The 2001 Quebec City FTAA Protests were a series of popular civil protests and riots against the 3rd Summit of the Americas, from April 20 to 22 in Quebec City, Canada. Mass protests were met with tear gas and concussion grenades were thrown by police, who claimed demonstrators were storming buildings. Protests ceased on 22 April.

==Background==
The province of Quebec is known for its history of protest movements, including its movement for independence from Canada. Quebec had seen harsh police repression and police brutality during previous protests such as the G20 Protest in Montreal in October 2000, and the 2000 Youth Summit in Quebec City. In 1968, 1974, 1986 and 1996, protest movements occurred throughout Quebec. Protesters marched for their rights and an end of the 3rd Summit of the Americas.

==Protests==
Police claimed that their actions were justified in protecting delegates from "red-zone" attempts to break through the fence, as well as to violent protesters destroying property and attacking the police and the media.

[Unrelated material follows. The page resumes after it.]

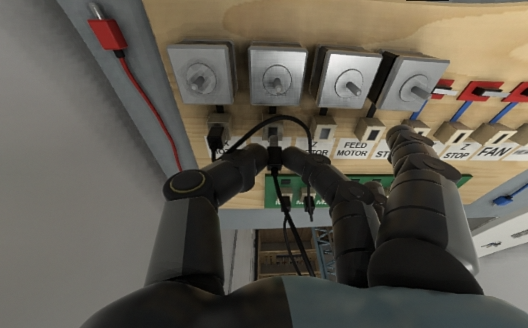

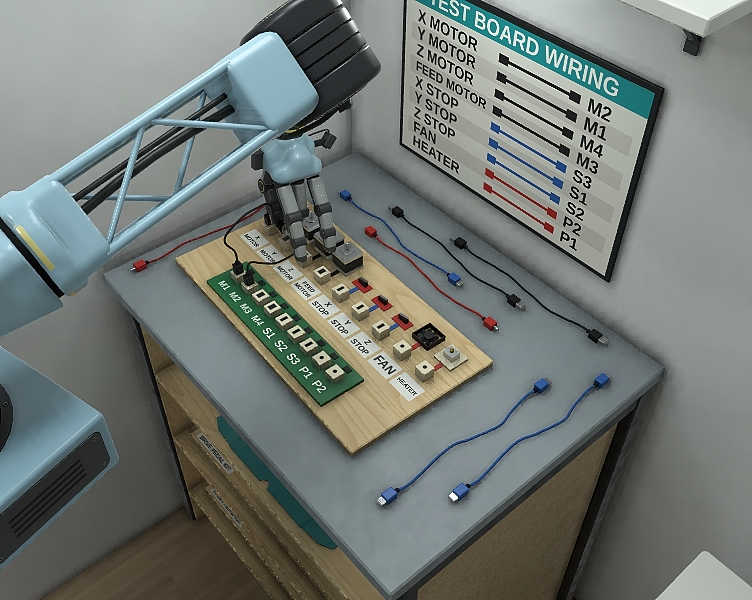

Many protesters accused the police of excessive force, claiming that the police's abundant use of tear gas and rubber bullets was both completely disproportionate to the scale of violence, and primarily directed at unarmed, peaceful demonstrators with dispersal of violent protesters an afterthought. A number of protesters were severely injured by rubber bullets; also, tear gas canisters were fired directly at protesters on numerous occasions, in violation of the protocols governing their use. They also criticized the actions of prison authorities. Altogether, the anti-globalization movement described the actions of the police in Quebec City as an attempt to suppress dissent.